A mobilização e envolvimento da população é um dos desafios apontados por entrevistados, que relatam que é difícil levar a população a participar das atividades e das lutas. A falta de cultura participativa leva as pessoas a preferir outras atividades de entretenimento à participar de reuniões. A comunidade participa mais quando há presença de autoridades públicas ou em espaços públicos de participação, como o Orçamento Participativo. Porém a falta de compromisso do poder público com as questões discutidas e a sua efetivação levaria a um desânimo na participação das pessoas das comunidades.

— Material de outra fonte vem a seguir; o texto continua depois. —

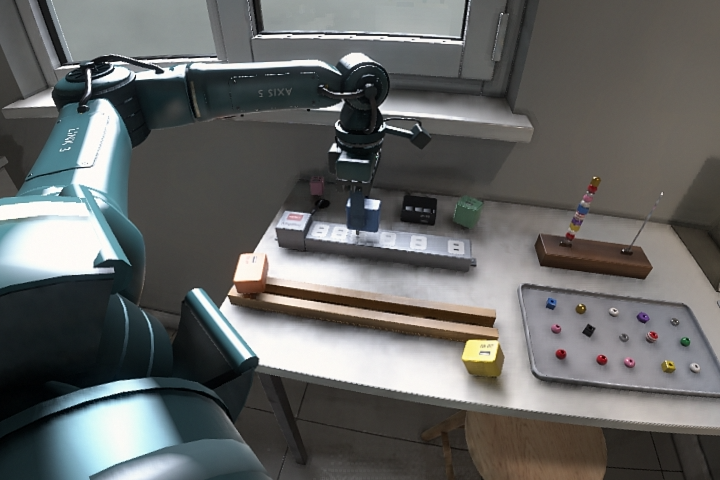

“Eu acho ela um pouco desunida [a Associação de Bairro da qual é representante]. A gente se reúne mais quando tem reuniões... quando o Secretário chama para o OP...”.

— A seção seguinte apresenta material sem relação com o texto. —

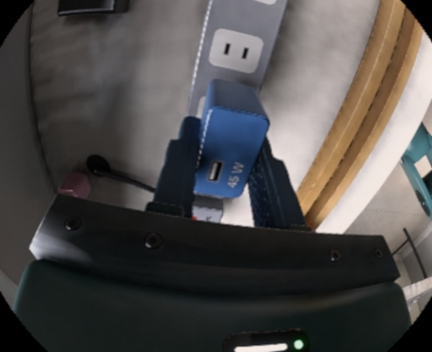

“É difícil mobilizar a população para qualquer debate quando o horário da atividade compete com o horário da novela ou do jogo [de futebol] do Santos”.

“A população reclama muito, mas, na hora de participar, não participa. Eles falam: Ah, mas vai adiantar alguma coisa? Adianta, vai lá, porque adianta! Não adianta ficar falando pro seu vizinho!”.

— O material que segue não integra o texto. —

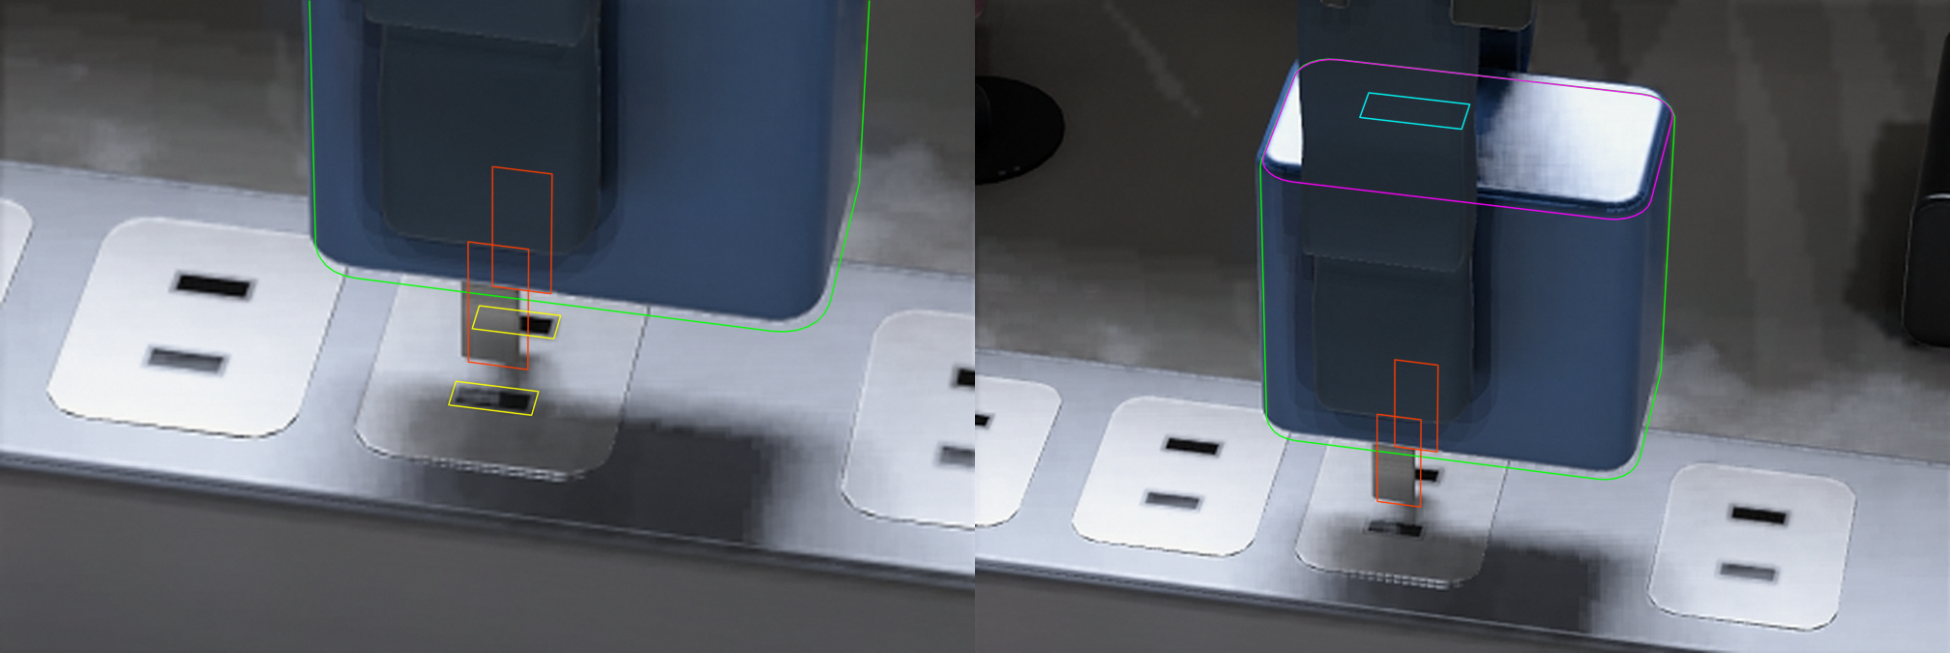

“Eu acho ela um pouco desunida [a Associação de Bairro da qual é representante]. A gente se reúne mais quando tem reuniões... quando o Secretário chama para o OP...”.

“É que o desenvolvimento passa pela mão de políticos, infelizmente, aí você perde um pouco a esperança...” [No sentido de que sentem falta de um compromisso maior por parte do poder público em dar um retorno adequado à população sobre as questões levantadas, eventualmente].

“Tá faltando interesse dos políticos para entrar em contato e fazer coisas...”.

A colônia de pescadores é provavelmente uma das organizações mais antigas de São Vicente. Os associados à Colônia até pouco tempo atrás tinha mais de 4.400 pescadores. Atualmente estimam um pouco mais de 500 pescadores. Todos os aposentados tiveram a suas licenças de pesca cancelados e portanto não podem mais fazer parte de Colônia de Pesca. Ela, porém atende os pescadores de outros municípios, especialmente do Município de Praia Grande.

Suas atividades são voltadas principalmente em atender as demandas burocráticas dos seus associados e de realização de cursos e atividades festivas. Porém a colônia é único instrumento de organização dos pescadores artesanais, que geralmente exercem a sua atividade de maneira bem dispersa e isoladamente. Eles têm pouca organização em torno às questões de infraestrutura para a pesca, assim como para a comercialização do pescado.